2025-01-12T23:54:15+02:00

Prerequisites

  1. Watcom C/C++ 11.0 Installer

Installation

This time, we have a CD, folks – 650MiB of data. Some serious business indeed. And only this, as I never really found any proper manual for WATCOM. Only Programmers Guide that skims over basic compilation syntax for all the combinations of 16/32 bit and different pmode extenders.

Screenshot of DosBox-X with Watcom C/C++ 11.0 installation in progress.

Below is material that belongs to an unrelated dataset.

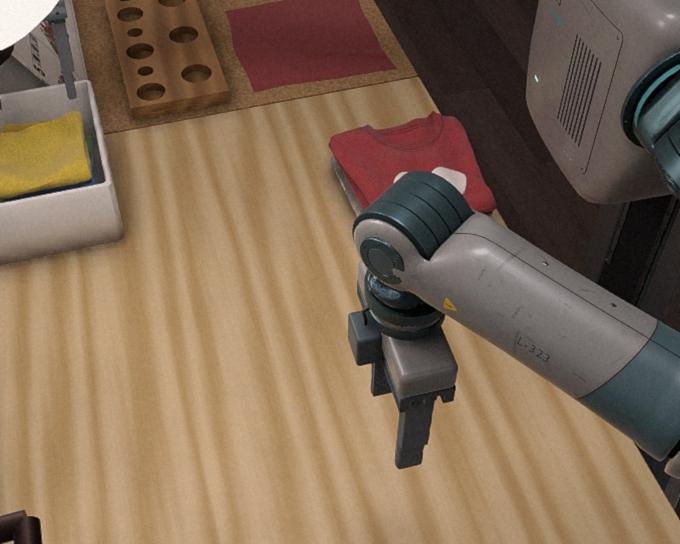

Watcom C/C++ 11 installation

Screenshot by author.

The installer modifies CONFIG.SYS and AUTOEXEC.BAT. The former doesn’t really affect us – CONFIG.SYS is managed by DosBox anyway. As for AUTOEXEC.BAT, we’re pulling its contents into a copy of a Makefile from the previous day:

$(EXE): $(CPP_SRC)
	@$(DOSBOX_CMD) -silent -nolog -nogui \
	    -c "MOUNT C $(ROOT_DIR)" \
        -c "MOUNT $(TOOLS_MOUNT) $(TOOLS_INSTALL_PATH)" \
        -c "PATH $(TOOLS_MOUNT):\WATC11\BINW;%path%" \
        -c "SET INCLUDE=$(TOOLS_MOUNT):\WATC11\H" \
        -c "SET WATCOM=$(TOOLS_MOUNT):\WATC11" \
        -c "SET EDPATH=$(TOOLS_MOUNT):\WATC11\EDDAT" \
        -c "C:" \
        -c "WCL DAY02.CPP > WCL.TXT" \
        -c "exit" 2>/dev/null

A quick side note: Watcom is really dear to my heart. I did my first serious software with it – first demoscene code and first OSS tools. I don’t remember what happened to my very first Watcom version (10.0), but I still have the 11.0 CD after multiple apartment changes and other adventures in adulthood. I got the CD from the only place I could back then, the Russian flea market, because – let’s face it – there were hardly any official software channels in the mid-90s. I keep that CD as a lucky charm. I still remember being shocked to discover the turtle graphic wasn’t an official Sybase cover…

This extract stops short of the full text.